The Supreme Court has held that where the separate property of a male Hindu devolves intestate under Section 8 of the Hindu Succession Act, 1956 upon Class I heirs, those heirs inherit the property as tenants-in-common with definite and separate shares, and not as joint tenants or as members of a coparcenary by survivorship. Consequently, one such heir cannot claim the status of karta in respect of the entire inherited property so as to alienate any part of it on the ground of legal necessity for the family.
Applying this principle, the Supreme Court held that after Dajiba’s death, Darubai and the four daughters each became entitled to 1/5th share only, and Darubai could deal only with the 1/5th share vested in her, not with the shares of the other heirs.
A Two-Judge Bench comprising Justice Sanjay Karol and Justice Augustine George Masih examined Sections 8, 10 and 19 of the Hindu Succession Act, 1956 and reiterated that where two or more heirs succeed to the property of an intestate, they take per capita and as tenants-in-common, and not as joint tenants. The Bench explained that joint tenancy is governed by survivorship and is generally foreign to Hindu succession except in the case of coparcenary in an undivided family, whereas tenancy-in-common gives each co-owner a distinct, undivided but identifiable share, which on death devolves on that co-owner’s own heirs and not by survivorship.
Further, the Bench affirmed that property devolving under Section 8 is inherited in the individual capacity of the heir and does not automatically assume the character of joint family or coparcenary property.

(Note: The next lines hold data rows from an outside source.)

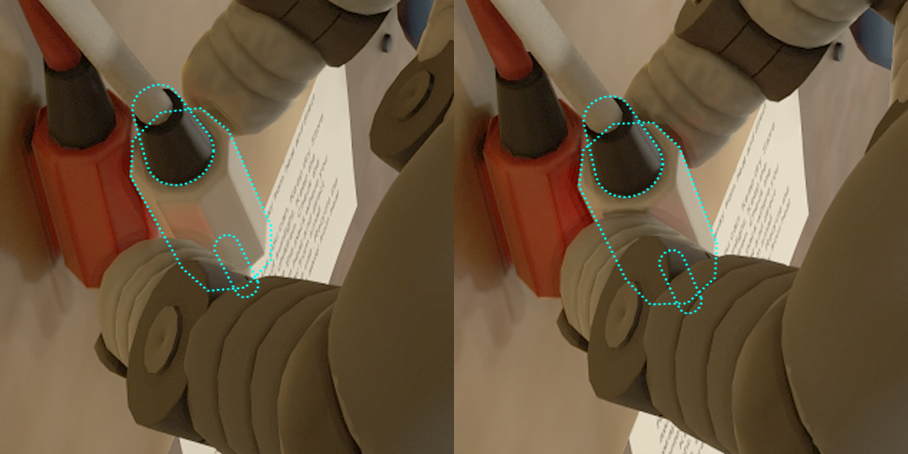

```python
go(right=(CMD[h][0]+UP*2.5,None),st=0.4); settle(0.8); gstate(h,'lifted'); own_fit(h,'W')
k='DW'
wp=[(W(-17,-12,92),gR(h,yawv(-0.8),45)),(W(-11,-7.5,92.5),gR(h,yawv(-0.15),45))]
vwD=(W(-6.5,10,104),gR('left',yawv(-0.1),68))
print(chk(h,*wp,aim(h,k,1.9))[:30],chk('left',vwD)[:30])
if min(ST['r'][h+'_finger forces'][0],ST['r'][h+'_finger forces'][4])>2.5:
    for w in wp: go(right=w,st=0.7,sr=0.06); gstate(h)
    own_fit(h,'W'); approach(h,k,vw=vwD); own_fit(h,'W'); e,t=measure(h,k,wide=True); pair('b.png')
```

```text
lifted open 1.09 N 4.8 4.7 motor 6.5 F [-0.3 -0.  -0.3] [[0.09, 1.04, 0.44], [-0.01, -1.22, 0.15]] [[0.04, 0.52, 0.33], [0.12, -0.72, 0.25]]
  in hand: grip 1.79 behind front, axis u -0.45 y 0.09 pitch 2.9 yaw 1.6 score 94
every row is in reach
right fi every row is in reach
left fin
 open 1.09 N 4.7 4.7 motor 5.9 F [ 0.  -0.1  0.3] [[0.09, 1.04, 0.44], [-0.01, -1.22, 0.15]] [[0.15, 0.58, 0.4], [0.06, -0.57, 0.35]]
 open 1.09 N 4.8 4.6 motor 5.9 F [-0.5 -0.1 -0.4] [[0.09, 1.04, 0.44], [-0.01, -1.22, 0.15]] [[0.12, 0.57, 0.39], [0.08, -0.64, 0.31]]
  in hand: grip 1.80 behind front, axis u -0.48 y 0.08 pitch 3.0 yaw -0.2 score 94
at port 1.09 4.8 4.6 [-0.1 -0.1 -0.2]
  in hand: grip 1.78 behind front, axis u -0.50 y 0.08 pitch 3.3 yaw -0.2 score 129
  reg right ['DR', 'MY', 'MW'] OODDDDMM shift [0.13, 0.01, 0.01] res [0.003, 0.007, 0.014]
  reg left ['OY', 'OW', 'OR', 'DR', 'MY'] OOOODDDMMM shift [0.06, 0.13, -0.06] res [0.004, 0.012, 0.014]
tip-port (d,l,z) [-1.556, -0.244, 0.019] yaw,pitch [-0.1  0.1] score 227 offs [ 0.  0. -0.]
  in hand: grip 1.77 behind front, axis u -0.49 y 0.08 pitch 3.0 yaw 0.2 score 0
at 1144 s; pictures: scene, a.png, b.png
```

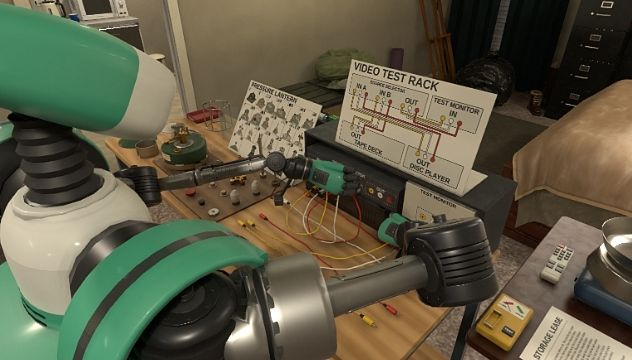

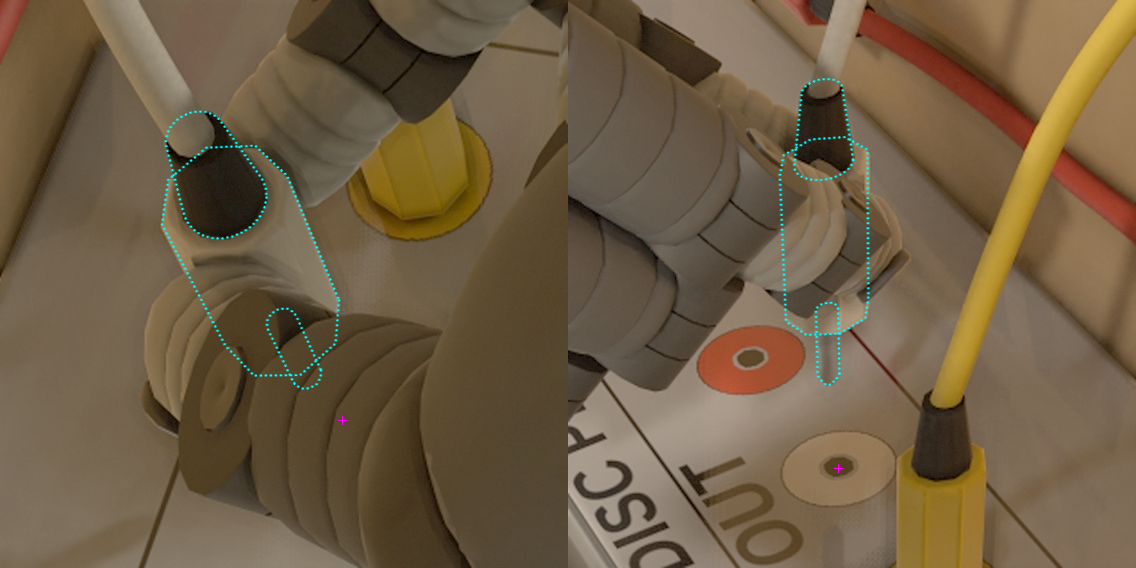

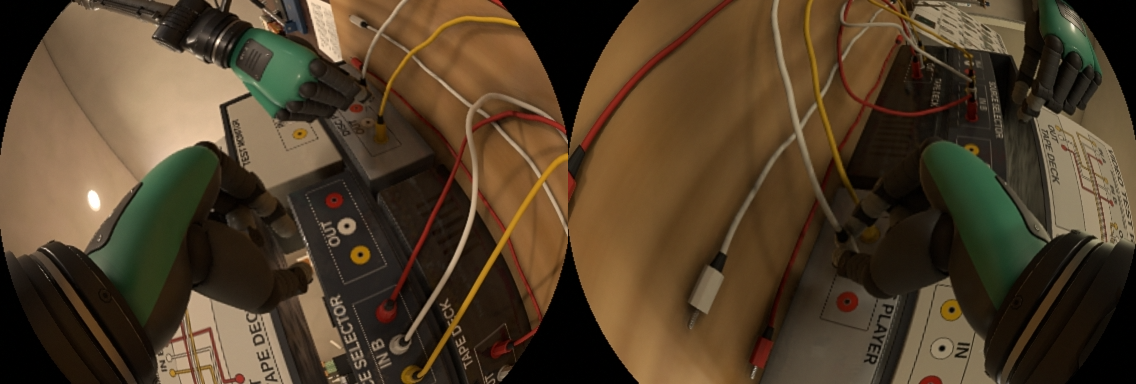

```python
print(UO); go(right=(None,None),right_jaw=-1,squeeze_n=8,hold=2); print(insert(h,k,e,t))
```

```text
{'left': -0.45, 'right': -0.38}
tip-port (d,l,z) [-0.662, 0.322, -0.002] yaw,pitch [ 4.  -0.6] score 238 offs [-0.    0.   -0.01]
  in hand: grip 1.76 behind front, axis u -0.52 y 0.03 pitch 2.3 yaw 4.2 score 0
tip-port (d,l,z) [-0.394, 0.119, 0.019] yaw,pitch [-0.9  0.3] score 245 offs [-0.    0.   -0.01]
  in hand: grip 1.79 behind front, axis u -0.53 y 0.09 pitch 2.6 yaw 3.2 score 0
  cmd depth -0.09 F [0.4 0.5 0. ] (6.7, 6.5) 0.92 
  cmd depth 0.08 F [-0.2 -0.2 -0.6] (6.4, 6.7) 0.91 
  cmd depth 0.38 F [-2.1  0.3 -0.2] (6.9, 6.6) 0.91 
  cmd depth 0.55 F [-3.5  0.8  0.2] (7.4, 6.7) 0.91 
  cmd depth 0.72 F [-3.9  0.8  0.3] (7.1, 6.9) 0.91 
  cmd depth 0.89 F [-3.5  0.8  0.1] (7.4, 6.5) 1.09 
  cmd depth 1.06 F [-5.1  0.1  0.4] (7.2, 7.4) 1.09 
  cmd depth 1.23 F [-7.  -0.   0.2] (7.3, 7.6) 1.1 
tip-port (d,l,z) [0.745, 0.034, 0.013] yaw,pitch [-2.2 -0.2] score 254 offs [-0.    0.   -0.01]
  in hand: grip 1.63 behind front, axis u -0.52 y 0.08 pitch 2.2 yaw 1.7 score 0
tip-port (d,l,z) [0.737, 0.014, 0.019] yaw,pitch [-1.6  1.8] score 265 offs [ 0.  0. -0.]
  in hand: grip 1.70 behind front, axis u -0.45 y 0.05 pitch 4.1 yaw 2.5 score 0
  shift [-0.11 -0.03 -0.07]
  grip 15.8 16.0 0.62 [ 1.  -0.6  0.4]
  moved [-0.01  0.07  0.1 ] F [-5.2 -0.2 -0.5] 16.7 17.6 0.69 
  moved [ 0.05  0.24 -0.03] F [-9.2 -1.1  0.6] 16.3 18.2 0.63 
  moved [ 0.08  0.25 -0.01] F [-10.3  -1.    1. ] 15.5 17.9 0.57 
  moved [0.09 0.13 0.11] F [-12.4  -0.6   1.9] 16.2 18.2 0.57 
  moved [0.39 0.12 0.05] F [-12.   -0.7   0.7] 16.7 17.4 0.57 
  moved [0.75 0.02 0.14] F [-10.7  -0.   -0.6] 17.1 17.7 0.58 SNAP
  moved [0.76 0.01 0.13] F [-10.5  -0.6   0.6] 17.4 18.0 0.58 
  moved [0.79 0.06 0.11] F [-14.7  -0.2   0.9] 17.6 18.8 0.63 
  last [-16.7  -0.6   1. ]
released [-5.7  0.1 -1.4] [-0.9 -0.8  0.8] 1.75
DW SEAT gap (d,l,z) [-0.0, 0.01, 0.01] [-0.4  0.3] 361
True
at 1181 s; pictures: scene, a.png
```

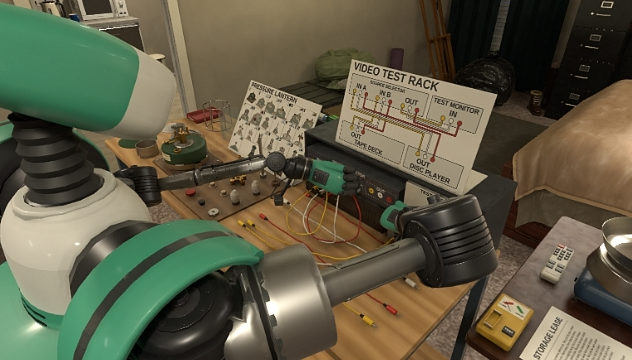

On that reasoning, the Bench observed that in succession under Section 8, the question of karta-ship ordinarily does not arise merely because the property came from a paternal ancestor, since the heirs hold definite and separate shares as tenants-in-common.

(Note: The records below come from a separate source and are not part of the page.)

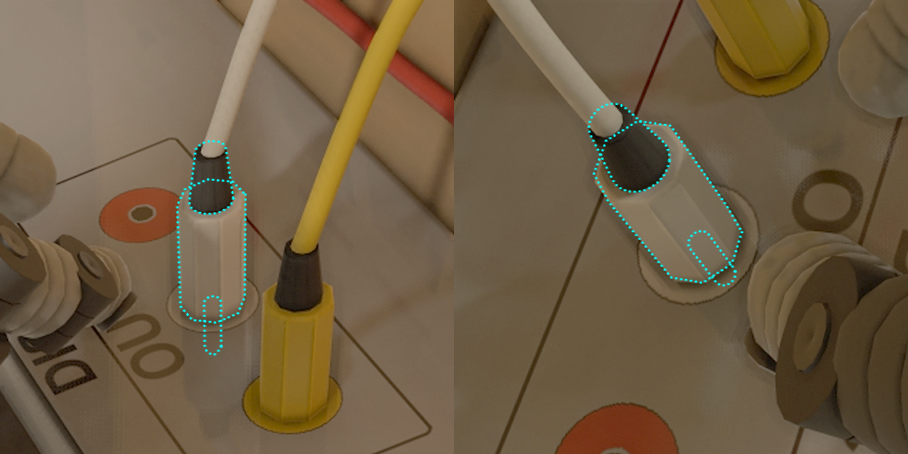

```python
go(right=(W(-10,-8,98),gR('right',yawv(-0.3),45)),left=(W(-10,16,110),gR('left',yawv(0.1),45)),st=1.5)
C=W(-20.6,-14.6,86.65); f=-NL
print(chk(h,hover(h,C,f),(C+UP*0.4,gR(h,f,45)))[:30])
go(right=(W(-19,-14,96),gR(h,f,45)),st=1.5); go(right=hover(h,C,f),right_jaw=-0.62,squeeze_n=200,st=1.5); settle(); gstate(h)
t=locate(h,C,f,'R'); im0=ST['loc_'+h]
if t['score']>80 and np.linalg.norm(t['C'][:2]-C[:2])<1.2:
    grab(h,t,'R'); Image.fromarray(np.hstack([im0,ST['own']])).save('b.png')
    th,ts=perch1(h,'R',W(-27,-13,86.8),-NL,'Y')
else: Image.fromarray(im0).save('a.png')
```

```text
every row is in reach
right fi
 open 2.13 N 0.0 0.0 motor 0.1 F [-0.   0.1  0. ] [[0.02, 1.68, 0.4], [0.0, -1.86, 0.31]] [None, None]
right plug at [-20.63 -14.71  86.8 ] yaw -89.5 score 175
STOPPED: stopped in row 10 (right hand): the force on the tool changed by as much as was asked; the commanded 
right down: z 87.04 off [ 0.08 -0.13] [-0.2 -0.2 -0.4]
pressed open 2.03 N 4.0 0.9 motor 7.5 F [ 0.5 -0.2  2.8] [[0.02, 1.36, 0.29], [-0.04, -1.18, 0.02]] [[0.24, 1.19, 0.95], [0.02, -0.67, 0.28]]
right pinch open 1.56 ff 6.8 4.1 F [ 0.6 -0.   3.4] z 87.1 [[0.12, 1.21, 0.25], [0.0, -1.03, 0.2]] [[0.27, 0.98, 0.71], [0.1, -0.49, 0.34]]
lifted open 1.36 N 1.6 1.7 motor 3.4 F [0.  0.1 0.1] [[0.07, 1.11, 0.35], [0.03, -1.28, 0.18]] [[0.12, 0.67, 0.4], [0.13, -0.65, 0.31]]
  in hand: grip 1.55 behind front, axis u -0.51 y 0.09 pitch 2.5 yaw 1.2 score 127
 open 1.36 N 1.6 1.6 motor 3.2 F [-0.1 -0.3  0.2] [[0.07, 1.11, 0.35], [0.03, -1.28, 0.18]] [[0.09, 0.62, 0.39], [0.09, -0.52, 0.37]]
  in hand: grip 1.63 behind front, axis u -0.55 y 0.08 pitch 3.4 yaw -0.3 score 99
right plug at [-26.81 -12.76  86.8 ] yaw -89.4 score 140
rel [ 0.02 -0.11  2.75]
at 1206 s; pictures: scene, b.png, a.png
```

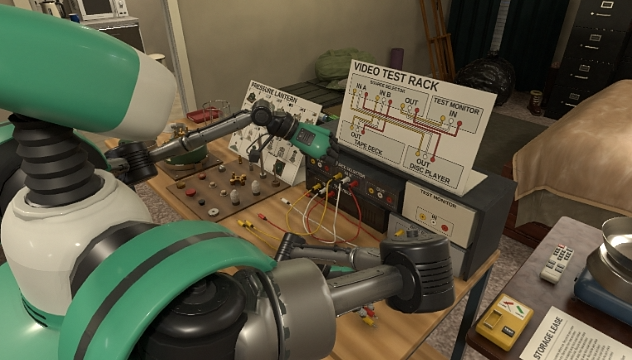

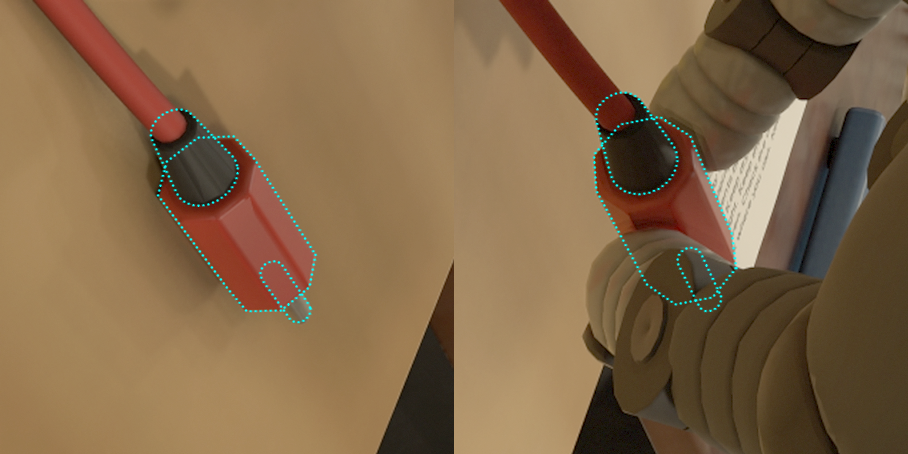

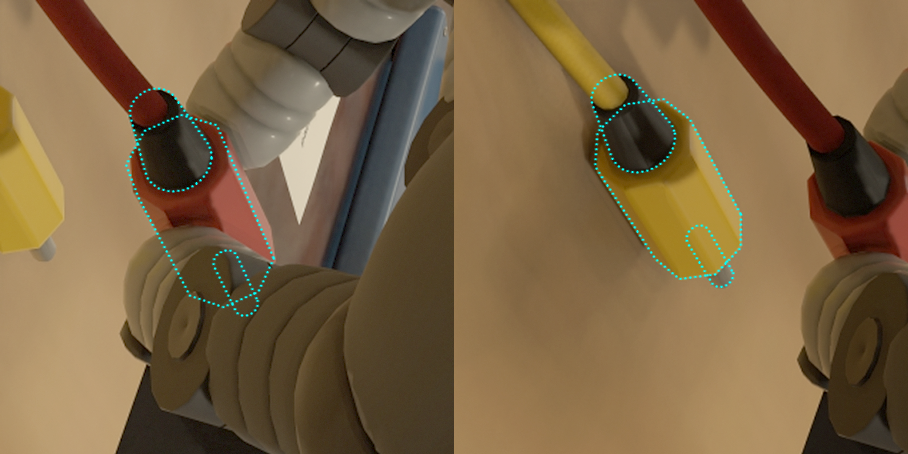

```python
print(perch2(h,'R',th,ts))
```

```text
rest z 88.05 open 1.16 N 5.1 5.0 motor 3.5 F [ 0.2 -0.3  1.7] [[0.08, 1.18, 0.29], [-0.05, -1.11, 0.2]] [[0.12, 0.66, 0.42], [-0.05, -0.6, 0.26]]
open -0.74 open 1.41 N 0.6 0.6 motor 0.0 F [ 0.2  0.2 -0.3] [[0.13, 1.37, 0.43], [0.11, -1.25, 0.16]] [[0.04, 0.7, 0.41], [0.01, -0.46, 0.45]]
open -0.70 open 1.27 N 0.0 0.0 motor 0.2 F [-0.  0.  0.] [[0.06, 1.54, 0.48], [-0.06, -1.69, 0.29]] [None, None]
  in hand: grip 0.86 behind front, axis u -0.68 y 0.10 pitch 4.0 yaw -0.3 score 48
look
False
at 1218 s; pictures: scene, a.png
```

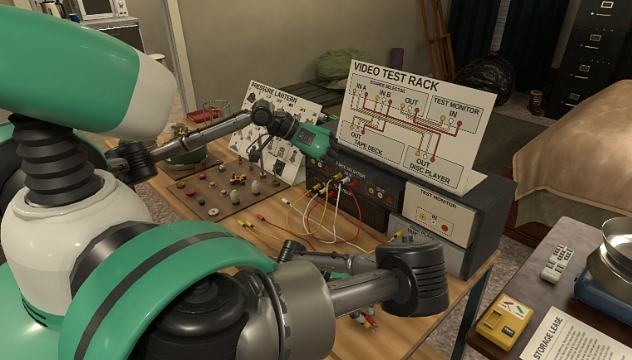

Briefly, the dispute arose from a suit for partition and separate possession filed by four daughters of late Dajiba, including the present respondent, claiming that they together were entitled to 4/5th share in Dajiba’s separate property, with the remaining 1/5th belonging to Darubai, his widow and the appellant. The property comprised certain agricultural lands and two houses situated in village Sapti. The Trial Court decreed the suit. However, the First Appellate Court partly reversed that decree by accepting Darubai’s case that, acting as karta, she had agreed to sell part of the property out of legal necessity for the marriage of one of the plaintiffs.

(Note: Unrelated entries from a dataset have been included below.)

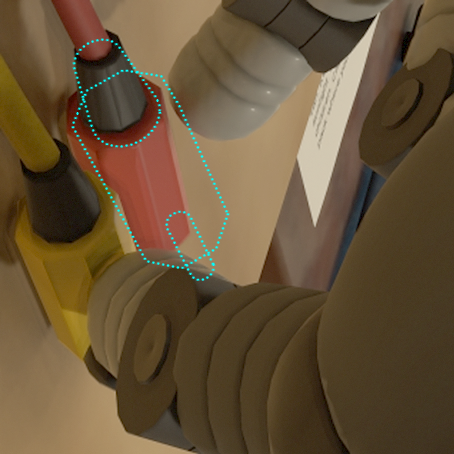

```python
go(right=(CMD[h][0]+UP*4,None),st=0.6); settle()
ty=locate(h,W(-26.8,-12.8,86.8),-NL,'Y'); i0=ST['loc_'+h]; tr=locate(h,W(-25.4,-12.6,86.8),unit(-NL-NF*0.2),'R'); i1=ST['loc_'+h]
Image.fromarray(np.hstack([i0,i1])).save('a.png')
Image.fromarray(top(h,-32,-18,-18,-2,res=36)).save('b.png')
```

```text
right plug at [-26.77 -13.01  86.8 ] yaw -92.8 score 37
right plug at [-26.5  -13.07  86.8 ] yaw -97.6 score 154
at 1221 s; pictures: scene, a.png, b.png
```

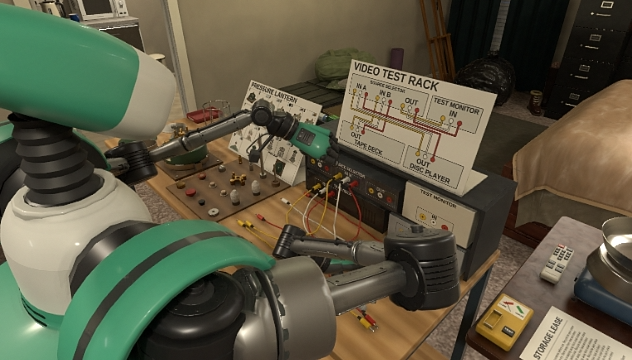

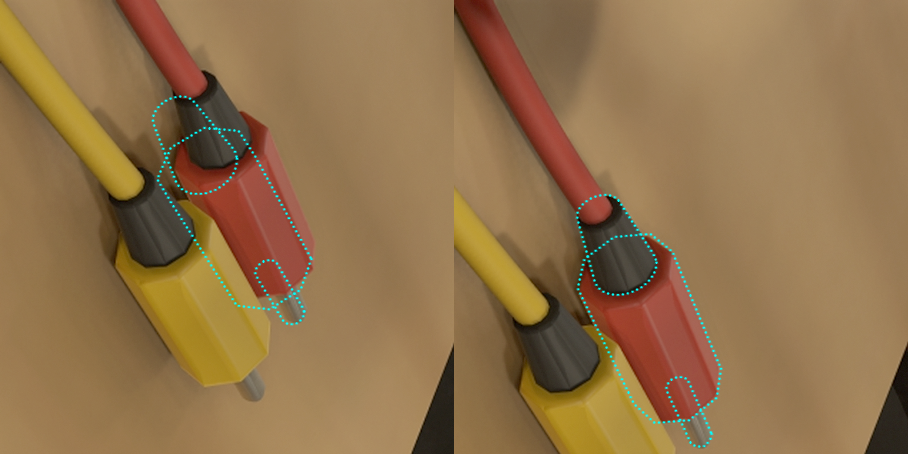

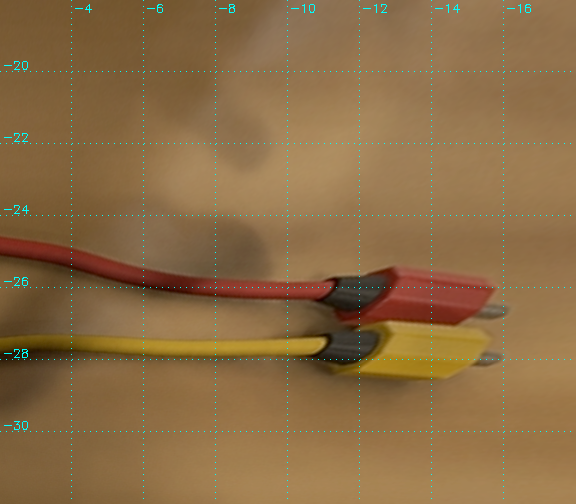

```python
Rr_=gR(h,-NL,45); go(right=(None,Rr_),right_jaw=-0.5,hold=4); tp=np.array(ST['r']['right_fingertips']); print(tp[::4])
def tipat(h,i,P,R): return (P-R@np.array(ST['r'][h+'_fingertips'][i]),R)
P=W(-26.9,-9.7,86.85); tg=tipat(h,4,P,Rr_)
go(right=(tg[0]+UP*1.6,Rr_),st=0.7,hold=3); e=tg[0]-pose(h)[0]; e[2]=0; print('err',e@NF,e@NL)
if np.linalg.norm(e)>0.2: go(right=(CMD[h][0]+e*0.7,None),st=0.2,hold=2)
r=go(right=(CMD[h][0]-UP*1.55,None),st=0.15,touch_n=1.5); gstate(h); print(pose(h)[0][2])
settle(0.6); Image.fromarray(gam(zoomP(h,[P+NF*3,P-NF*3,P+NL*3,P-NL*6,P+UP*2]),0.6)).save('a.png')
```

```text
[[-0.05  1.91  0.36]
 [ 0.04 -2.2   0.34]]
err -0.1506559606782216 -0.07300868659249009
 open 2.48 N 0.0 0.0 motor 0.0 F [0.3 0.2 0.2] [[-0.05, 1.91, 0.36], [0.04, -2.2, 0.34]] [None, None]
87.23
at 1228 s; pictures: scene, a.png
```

In second appeal, the High Court restored the trial court’s decree, and Darubai challenged that restoration before the Supreme Court. Two aspects were undisputed before the Court: first, the relationship between the parties, namely a step-mother and daughters; and second, that the suit property was the separate property of Dajiba. The central issue before the Supreme Court was whether, after Dajiba’s death, the heirs took the property as tenants-in-common or as joint tenants under Section 8 of the Hindu Succession Act, 1956, and whether Darubai could invoke karta-ship and legal necessity to alienate part of the property.
Appearances:
For Appellants: Ashok Kumar Gupta Ii, AOR.
For Respondents: Sandeep Sudhakar Deshmukh, AOR, Nishant Sharma, Adv., Ankur Savadikar, Adv., Kartik Sharma, Adv.